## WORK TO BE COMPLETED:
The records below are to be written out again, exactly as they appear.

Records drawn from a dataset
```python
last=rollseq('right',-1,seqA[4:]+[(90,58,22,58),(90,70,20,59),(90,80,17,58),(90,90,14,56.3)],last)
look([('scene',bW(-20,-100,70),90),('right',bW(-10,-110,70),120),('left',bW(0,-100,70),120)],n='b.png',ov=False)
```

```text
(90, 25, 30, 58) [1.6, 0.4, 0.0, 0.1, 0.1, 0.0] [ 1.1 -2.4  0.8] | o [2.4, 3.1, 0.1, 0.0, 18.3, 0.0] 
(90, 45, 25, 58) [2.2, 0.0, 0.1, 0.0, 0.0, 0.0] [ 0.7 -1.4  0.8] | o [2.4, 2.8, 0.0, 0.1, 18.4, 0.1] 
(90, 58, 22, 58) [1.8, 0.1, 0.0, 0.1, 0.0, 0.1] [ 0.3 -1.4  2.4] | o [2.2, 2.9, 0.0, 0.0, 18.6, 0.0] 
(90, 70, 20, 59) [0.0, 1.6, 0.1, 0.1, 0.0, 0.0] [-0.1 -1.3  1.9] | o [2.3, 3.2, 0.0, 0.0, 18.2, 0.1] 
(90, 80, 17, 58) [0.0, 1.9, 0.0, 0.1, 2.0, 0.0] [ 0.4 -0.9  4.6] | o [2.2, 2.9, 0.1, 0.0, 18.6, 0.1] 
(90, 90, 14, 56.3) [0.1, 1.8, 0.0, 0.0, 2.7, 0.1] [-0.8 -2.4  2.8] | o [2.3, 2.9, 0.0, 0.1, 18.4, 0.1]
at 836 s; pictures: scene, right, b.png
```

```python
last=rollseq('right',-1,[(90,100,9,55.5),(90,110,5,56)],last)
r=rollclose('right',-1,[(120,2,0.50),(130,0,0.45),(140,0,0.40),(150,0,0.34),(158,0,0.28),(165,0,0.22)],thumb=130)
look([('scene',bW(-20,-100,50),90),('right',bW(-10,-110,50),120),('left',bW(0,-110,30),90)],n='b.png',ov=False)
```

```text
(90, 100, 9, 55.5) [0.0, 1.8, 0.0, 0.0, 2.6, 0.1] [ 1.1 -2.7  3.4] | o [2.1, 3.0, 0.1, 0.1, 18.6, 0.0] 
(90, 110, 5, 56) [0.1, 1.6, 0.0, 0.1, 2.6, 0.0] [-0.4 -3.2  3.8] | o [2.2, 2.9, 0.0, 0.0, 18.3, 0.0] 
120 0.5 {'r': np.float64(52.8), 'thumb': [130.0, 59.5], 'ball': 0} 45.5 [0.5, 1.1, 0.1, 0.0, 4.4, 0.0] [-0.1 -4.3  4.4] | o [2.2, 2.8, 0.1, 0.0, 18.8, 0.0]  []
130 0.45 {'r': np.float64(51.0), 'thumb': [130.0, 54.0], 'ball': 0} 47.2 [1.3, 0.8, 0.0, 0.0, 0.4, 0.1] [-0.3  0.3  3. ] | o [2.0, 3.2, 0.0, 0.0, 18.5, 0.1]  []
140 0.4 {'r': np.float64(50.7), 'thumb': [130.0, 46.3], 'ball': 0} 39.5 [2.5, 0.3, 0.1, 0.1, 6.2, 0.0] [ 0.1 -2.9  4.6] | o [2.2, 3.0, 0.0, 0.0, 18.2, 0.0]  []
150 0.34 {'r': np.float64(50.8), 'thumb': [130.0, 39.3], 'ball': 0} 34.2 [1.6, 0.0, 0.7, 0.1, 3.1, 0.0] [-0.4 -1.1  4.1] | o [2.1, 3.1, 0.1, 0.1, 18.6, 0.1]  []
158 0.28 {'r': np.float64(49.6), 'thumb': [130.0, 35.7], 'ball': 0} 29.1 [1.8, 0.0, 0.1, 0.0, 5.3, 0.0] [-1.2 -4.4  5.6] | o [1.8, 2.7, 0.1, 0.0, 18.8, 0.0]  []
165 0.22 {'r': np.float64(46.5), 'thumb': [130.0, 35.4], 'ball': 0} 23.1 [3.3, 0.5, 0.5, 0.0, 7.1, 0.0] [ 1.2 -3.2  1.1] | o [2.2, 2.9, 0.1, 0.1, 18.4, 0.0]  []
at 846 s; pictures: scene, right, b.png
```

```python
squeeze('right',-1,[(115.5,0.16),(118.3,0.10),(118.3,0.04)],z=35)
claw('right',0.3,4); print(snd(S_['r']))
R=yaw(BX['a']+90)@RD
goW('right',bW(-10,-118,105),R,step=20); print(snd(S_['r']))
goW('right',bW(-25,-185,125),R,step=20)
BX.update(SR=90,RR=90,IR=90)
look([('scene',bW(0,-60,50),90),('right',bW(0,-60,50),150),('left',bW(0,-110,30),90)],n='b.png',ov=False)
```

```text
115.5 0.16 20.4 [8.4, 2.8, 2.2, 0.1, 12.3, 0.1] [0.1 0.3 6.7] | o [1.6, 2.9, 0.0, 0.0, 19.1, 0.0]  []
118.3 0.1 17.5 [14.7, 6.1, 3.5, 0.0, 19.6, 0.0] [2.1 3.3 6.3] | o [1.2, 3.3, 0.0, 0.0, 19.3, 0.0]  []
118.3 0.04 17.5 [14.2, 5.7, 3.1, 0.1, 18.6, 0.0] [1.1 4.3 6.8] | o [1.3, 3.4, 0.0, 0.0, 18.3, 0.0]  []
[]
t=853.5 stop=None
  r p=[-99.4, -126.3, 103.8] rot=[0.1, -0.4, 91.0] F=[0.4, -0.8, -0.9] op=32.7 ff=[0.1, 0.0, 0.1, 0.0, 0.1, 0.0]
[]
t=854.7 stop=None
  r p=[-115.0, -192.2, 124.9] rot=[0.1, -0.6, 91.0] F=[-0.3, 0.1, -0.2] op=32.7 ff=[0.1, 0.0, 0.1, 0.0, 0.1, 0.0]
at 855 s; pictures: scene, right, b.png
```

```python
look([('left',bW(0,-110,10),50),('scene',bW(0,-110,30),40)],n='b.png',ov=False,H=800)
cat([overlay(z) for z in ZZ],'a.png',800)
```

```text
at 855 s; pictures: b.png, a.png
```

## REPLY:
```python
last=rollseq('right',-1,seqA[4:]+[(90,58,22,58),(90,70,20,59),(90,80,17,58),(90,90,14,56.3)],last)
look([('scene',bW(-20,-100,70),90),('right',bW(-10,-110,70),120),('left',bW(0,-100,70),120)],n='b.png',ov=False)
```

```text
(90, 25, 30, 58) [1.6, 0.4, 0.0, 0.1, 0.1, 0.0] [ 1.1 -2.4  0.8] | o [2.4, 3.1, 0.1, 0.0, 18.3, 0.0] 
(90, 45, 25, 58) [2.2, 0.0, 0.1, 0.0, 0.0, 0.0] [ 0.7 -1.4  0.8] | o [2.4, 2.8, 0.0, 0.1, 18.4, 0.1] 
(90, 58, 22, 58) [1.8, 0.1, 0.0, 0.1, 0.0, 0.1] [ 0.3 -1.4  2.4] | o [2.2, 2.9, 0.0, 0.0, 18.6, 0.0] 
(90, 70, 20, 59) [0.0, 1.6, 0.1, 0.1, 0.0, 0.0] [-0.1 -1.3  1.9] | o [2.3, 3.2, 0.0, 0.0, 18.2, 0.1] 
(90, 80, 17, 58) [0.0, 1.9, 0.0, 0.1, 2.0, 0.0] [ 0.4 -0.9  4.6] | o [2.2, 2.9, 0.1, 0.0, 18.6, 0.1] 
(90, 90, 14, 56.3) [0.1, 1.8, 0.0, 0.0, 2.7, 0.1] [-0.8 -2.4  2.8] | o [2.3, 2.9, 0.0, 0.1, 18.4, 0.1]
at 836 s; pictures: scene, right, b.png
```

```python
last=rollseq('right',-1,[(90,100,9,55.5),(90,110,5,56)],last)
r=rollclose('right',-1,[(120,2,0.50),(130,0,0.45),(140,0,0.40),(150,0,0.34),(158,0,0.28),(165,0,0.22)],thumb=130)
look([('scene',bW(-20,-100,50),90),('right',bW(-10,-110,50),120),('left',bW(0,-110,30),90)],n='b.png',ov=False)
```

```text
(90, 100, 9, 55.5) [0.0, 1.8, 0.0, 0.0, 2.6, 0.1] [ 1.1 -2.7  3.4] | o [2.1, 3.0, 0.1, 0.1, 18.6, 0.0] 
(90, 110, 5, 56) [0.1, 1.6, 0.0, 0.1, 2.6, 0.0] [-0.4 -3.2  3.8] | o [2.2, 2.9, 0.0, 0.0, 18.3, 0.0] 
120 0.5 {'r': np.float64(52.8), 'thumb': [130.0, 59.5], 'ball': 0} 45.5 [0.5, 1.1, 0.1, 0.0, 4.4, 0.0] [-0.1 -4.3  4.4] | o [2.2, 2.8, 0.1, 0.0, 18.8, 0.0]  []
130 0.45 {'r': np.float64(51.0), 'thumb': [130.0, 54.0], 'ball': 0} 47.2 [1.3, 0.8, 0.0, 0.0, 0.4, 0.1] [-0.3  0.3  3. ] | o [2.0, 3.2, 0.0, 0.0, 18.5, 0.1]  []
140 0.4 {'r': np.float64(50.7), 'thumb': [130.0, 46.3], 'ball': 0} 39.5 [2.5, 0.3, 0.1, 0.1, 6.2, 0.0] [ 0.1 -2.9  4.6] | o [2.2, 3.0, 0.0, 0.0, 18.2, 0.0]  []
150 0.34 {'r': np.float64(50.8), 'thumb': [130.0, 39.3], 'ball': 0} 34.2 [1.6, 0.0, 0.7, 0.1, 3.1, 0.0] [-0.4 -1.1  4.1] | o [2.1, 3.1, 0.1, 0.1, 18.6, 0.1]  []
158 0.28 {'r': np.float64(49.6), 'thumb': [130.0, 35.7], 'ball': 0} 29.1 [1.8, 0.0, 0.1, 0.0, 5.3, 0.0] [-1.2 -4.4  5.6] | o [1.8, 2.7, 0.1, 0.0, 18.8, 0.0]  []
165 0.22 {'r': np.float64(46.5), 'thumb': [130.0, 35.4], 'ball': 0} 23.1 [3.3, 0.5, 0.5, 0.0, 7.1, 0.0] [ 1.2 -3.2  1.1] | o [2.2, 2.9, 0.1, 0.1, 18.4, 0.0]  []
at 846 s; pictures: scene, right, b.png
```

```python
squeeze('right',-1,[(115.5,0.16),(118.3,0.10),(118.3,0.04)],z=35)
claw('right',0.3,4); print(snd(S_['r']))
R=yaw(BX['a']+90)@RD
goW('right',bW(-10,-118,105),R,step=20); print(snd(S_['r']))
goW('right',bW(-25,-185,125),R,step=20)
BX.update(SR=90,RR=90,IR=90)
look([('scene',bW(0,-60,50),90),('right',bW(0,-60,50),150),('left',bW(0,-110,30),90)],n='b.png',ov=False)
```

```text
115.5 0.16 20.4 [8.4, 2.8, 2.2, 0.1, 12.3, 0.1] [0.1 0.3 6.7] | o [1.6, 2.9, 0.0, 0.0, 19.1, 0.0]  []
118.3 0.1 17.5 [14.7, 6.1, 3.5, 0.0, 19.6, 0.0] [2.1 3.3 6.3] | o [1.2, 3.3, 0.0, 0.0, 19.3, 0.0]  []
118.3 0.04 17.5 [14.2, 5.7, 3.1, 0.1, 18.6, 0.0] [1.1 4.3 6.8] | o [1.3, 3.4, 0.0, 0.0, 18.3, 0.0]  []
[]
t=853.5 stop=None
  r p=[-99.4, -126.3, 103.8] rot=[0.1, -0.4, 91.0] F=[0.4, -0.8, -0.9] op=32.7 ff=[0.1, 0.0, 0.1, 0.0, 0.1, 0.0]
[]
t=854.7 stop=None
  r p=[-115.0, -192.2, 124.9] rot=[0.1, -0.6, 91.0] F=[-0.3, 0.1, -0.2] op=32.7 ff=[0.1, 0.0, 0.1, 0.0, 0.1, 0.0]
at 855 s; pictures: scene, right, b.png
```

```python
look([('left',bW(0,-110,10),50),('scene',bW(0,-110,30),40)],n='b.png',ov=False,H=800)
cat([overlay(z) for z in ZZ],'a.png',800)
```

```text
at 855 s; pictures: b.png, a.png
```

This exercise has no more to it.